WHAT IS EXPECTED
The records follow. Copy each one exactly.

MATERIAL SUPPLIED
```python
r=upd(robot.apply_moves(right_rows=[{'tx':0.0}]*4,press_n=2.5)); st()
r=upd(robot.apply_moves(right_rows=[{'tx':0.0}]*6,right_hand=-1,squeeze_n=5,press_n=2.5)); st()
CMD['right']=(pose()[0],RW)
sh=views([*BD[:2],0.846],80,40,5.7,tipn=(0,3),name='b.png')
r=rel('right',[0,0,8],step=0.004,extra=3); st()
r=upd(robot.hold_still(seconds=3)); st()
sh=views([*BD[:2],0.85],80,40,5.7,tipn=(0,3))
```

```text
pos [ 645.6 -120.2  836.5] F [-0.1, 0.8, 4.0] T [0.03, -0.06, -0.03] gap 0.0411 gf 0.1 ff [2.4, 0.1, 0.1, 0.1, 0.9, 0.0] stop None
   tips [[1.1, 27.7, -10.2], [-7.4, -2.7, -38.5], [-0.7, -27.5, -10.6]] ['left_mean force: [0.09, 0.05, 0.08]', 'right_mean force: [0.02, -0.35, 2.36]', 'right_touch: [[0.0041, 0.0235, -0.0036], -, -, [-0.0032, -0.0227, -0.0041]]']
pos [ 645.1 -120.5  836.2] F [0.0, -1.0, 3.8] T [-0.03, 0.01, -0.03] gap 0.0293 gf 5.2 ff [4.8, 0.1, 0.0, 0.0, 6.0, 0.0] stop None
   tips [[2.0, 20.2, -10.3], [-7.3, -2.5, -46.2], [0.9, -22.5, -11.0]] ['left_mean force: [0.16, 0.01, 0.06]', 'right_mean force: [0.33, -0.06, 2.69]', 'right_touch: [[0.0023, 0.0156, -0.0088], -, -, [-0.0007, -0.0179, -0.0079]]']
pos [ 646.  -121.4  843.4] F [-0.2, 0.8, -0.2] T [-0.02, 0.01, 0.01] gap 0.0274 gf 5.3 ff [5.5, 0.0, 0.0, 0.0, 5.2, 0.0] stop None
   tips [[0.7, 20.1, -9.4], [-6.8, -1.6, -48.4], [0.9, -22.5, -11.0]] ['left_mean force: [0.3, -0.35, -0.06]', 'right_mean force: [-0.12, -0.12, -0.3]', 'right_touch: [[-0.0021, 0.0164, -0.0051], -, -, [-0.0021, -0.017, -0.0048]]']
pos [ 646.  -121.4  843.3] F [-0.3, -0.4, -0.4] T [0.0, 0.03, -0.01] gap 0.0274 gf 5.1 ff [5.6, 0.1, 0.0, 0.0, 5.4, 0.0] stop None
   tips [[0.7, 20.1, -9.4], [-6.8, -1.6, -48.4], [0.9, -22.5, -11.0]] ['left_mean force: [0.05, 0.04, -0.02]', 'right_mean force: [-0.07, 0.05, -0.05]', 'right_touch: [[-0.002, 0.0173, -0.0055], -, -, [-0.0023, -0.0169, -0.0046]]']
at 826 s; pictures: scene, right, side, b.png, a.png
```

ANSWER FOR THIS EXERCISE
```python
r=upd(robot.apply_moves(right_rows=[{'tx':0.0}]*4,press_n=2.5)); st()
r=upd(robot.apply_moves(right_rows=[{'tx':0.0}]*6,right_hand=-1,squeeze_n=5,press_n=2.5)); st()
CMD['right']=(pose()[0],RW)
sh=views([*BD[:2],0.846],80,40,5.7,tipn=(0,3),name='b.png')
r=rel('right',[0,0,8],step=0.004,extra=3); st()
r=upd(robot.hold_still(seconds=3)); st()
sh=views([*BD[:2],0.85],80,40,5.7,tipn=(0,3))
```

```text
pos [ 645.6 -120.2  836.5] F [-0.1, 0.8, 4.0] T [0.03, -0.06, -0.03] gap 0.0411 gf 0.1 ff [2.4, 0.1, 0.1, 0.1, 0.9, 0.0] stop None
   tips [[1.1, 27.7, -10.2], [-7.4, -2.7, -38.5], [-0.7, -27.5, -10.6]] ['left_mean force: [0.09, 0.05, 0.08]', 'right_mean force: [0.02, -0.35, 2.36]', 'right_touch: [[0.0041, 0.0235, -0.0036], -, -, [-0.0032, -0.0227, -0.0041]]']
pos [ 645.1 -120.5  836.2] F [0.0, -1.0, 3.8] T [-0.03, 0.01, -0.03] gap 0.0293 gf 5.2 ff [4.8, 0.1, 0.0, 0.0, 6.0, 0.0] stop None
   tips [[2.0, 20.2, -10.3], [-7.3, -2.5, -46.2], [0.9, -22.5, -11.0]] ['left_mean force: [0.16, 0.01, 0.06]', 'right_mean force: [0.33, -0.06, 2.69]', 'right_touch: [[0.0023, 0.0156, -0.0088], -, -, [-0.0007, -0.0179, -0.0079]]']
pos [ 646.  -121.4  843.4] F [-0.2, 0.8, -0.2] T [-0.02, 0.01, 0.01] gap 0.0274 gf 5.3 ff [5.5, 0.0, 0.0, 0.0, 5.2, 0.0] stop None
   tips [[0.7, 20.1, -9.4], [-6.8, -1.6, -48.4], [0.9, -22.5, -11.0]] ['left_mean force: [0.3, -0.35, -0.06]', 'right_mean force: [-0.12, -0.12, -0.3]', 'right_touch: [[-0.0021, 0.0164, -0.0051], -, -, [-0.0021, -0.017, -0.0048]]']
pos [ 646.  -121.4  843.3] F [-0.3, -0.4, -0.4] T [0.0, 0.03, -0.01] gap 0.0274 gf 5.1 ff [5.6, 0.1, 0.0, 0.0, 5.4, 0.0] stop None
   tips [[0.7, 20.1, -9.4], [-6.8, -1.6, -48.4], [0.9, -22.5, -11.0]] ['left_mean force: [0.05, 0.04, -0.02]', 'right_mean force: [-0.07, 0.05, -0.05]', 'right_touch: [[-0.002, 0.0173, -0.0055], -, -, [-0.0023, -0.0169, -0.0046]]']
at 826 s; pictures: scene, right, side, b.png, a.png
```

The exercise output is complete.